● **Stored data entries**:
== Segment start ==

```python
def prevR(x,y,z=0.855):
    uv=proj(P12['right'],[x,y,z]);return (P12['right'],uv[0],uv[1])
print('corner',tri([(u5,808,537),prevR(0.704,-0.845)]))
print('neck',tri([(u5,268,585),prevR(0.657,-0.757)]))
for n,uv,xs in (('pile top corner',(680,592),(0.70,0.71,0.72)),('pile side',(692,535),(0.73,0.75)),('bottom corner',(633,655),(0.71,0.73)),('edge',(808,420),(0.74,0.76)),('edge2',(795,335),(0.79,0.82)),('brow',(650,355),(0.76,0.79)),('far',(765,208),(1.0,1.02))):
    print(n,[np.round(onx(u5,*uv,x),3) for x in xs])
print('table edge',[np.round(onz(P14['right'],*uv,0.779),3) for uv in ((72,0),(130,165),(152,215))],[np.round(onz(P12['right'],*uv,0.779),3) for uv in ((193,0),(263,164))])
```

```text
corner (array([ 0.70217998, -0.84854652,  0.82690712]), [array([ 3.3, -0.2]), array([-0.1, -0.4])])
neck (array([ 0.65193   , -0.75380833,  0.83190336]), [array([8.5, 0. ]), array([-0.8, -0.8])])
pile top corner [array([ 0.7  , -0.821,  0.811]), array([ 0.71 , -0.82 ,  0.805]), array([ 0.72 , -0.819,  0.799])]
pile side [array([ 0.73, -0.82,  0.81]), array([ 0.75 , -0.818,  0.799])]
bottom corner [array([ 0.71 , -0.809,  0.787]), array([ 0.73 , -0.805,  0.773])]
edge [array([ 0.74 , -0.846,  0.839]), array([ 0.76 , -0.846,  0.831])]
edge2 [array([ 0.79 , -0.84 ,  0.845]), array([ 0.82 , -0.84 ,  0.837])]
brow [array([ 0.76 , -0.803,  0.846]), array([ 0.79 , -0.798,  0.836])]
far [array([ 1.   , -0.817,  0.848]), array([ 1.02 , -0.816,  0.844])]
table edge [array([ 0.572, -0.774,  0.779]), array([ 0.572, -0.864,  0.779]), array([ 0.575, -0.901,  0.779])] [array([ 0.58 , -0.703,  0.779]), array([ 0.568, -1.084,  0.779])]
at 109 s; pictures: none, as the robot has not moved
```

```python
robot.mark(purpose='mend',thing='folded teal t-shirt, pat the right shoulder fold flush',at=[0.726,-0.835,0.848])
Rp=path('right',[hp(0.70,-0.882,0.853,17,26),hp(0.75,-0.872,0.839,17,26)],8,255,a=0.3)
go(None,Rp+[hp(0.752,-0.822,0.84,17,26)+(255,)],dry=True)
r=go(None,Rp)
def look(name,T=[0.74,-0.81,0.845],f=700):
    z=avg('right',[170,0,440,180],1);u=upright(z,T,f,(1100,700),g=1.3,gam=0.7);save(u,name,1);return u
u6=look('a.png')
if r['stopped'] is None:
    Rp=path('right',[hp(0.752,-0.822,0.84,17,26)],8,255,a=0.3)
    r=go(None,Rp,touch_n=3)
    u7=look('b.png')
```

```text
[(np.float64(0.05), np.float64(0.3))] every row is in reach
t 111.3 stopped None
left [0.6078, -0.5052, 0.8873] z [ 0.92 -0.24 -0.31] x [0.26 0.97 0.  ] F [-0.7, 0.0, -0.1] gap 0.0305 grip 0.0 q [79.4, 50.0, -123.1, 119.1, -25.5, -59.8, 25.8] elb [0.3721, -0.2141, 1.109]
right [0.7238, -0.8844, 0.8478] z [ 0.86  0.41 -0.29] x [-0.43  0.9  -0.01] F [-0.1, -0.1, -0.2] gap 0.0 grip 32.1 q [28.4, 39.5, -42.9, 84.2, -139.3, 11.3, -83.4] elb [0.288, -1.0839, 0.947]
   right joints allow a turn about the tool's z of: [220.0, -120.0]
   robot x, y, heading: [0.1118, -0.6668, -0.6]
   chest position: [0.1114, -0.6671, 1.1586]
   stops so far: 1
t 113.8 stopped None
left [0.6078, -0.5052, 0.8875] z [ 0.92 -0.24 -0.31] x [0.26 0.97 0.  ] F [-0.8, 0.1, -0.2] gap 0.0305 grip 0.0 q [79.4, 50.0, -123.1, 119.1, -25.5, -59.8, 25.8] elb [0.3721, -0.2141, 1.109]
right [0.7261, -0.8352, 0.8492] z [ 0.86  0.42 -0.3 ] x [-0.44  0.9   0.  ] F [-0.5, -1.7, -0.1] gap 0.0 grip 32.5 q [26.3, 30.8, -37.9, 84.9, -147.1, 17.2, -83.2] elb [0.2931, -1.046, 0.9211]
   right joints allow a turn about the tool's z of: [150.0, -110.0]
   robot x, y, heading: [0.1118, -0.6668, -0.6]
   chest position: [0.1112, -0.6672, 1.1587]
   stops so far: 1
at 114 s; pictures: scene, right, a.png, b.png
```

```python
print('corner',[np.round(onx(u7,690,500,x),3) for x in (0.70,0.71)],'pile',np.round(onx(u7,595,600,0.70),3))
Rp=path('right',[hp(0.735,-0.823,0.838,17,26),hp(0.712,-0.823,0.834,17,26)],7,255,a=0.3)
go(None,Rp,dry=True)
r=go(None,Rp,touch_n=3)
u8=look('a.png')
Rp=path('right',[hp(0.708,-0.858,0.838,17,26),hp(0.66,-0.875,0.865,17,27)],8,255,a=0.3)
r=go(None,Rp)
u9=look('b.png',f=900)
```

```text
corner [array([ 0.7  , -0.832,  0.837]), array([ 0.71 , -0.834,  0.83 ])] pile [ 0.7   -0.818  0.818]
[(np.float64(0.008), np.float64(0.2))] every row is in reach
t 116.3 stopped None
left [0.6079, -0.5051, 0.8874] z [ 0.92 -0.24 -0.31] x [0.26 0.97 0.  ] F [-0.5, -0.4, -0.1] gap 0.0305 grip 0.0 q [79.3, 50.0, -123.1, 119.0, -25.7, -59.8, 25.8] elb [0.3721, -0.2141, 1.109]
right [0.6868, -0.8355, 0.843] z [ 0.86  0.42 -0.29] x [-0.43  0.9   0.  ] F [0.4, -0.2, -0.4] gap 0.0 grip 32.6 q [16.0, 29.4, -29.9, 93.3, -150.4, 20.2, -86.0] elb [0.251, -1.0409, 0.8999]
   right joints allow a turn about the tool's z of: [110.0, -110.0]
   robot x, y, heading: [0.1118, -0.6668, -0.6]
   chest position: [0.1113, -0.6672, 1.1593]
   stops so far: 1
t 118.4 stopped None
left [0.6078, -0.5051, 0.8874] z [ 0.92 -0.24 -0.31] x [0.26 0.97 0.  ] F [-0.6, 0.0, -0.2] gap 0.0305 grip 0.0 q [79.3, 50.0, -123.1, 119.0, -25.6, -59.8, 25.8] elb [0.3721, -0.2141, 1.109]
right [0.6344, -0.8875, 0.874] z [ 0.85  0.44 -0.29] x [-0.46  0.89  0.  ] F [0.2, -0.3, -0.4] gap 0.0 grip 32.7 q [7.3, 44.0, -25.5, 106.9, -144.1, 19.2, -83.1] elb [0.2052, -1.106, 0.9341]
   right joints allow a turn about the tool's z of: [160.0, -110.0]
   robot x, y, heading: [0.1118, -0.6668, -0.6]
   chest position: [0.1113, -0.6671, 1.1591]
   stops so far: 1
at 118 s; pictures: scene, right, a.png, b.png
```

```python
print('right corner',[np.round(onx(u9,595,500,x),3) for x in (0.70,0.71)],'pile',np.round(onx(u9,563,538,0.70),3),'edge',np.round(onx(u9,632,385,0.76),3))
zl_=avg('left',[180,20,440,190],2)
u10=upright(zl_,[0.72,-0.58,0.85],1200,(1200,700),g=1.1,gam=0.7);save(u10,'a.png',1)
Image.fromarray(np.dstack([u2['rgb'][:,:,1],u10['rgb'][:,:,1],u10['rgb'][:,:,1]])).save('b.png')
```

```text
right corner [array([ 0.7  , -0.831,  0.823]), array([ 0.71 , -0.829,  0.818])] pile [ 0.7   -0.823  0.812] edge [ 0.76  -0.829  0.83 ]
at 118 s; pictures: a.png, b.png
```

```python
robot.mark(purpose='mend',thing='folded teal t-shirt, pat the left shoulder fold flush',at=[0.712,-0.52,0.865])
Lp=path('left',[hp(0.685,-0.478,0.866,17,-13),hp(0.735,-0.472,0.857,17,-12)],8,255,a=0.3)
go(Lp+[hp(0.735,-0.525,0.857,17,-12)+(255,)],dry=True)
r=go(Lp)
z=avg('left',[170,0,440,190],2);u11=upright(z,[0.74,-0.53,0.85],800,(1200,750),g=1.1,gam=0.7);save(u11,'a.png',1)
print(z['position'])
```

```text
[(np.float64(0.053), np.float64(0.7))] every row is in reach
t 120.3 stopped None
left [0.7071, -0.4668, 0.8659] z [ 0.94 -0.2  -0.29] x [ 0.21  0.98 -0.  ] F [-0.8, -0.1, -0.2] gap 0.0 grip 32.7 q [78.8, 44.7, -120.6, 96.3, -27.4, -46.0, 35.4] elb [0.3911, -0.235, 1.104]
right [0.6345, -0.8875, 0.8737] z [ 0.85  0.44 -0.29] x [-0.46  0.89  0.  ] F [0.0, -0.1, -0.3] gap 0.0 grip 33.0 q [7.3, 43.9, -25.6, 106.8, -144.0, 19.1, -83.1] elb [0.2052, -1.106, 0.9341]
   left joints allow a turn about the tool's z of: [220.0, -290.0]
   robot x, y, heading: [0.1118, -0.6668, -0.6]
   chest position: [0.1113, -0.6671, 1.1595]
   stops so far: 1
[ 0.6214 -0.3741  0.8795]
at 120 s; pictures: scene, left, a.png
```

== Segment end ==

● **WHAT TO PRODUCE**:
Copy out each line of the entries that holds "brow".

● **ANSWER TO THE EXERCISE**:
for n,uv,xs in (('pile top corner',(680,592),(0.70,0.71,0.72)),('pile side',(692,535),(0.73,0.75)),('bottom corner',(633,655),(0.71,0.73)),('edge',(808,420),(0.74,0.76)),('edge2',(795,335),(0.79,0.82)),('brow',(650,355),(0.76,0.79)),('far',(765,208),(1.0,1.02))):
brow [array([ 0.76 , -0.803,  0.846]), array([ 0.79 , -0.798,  0.836])]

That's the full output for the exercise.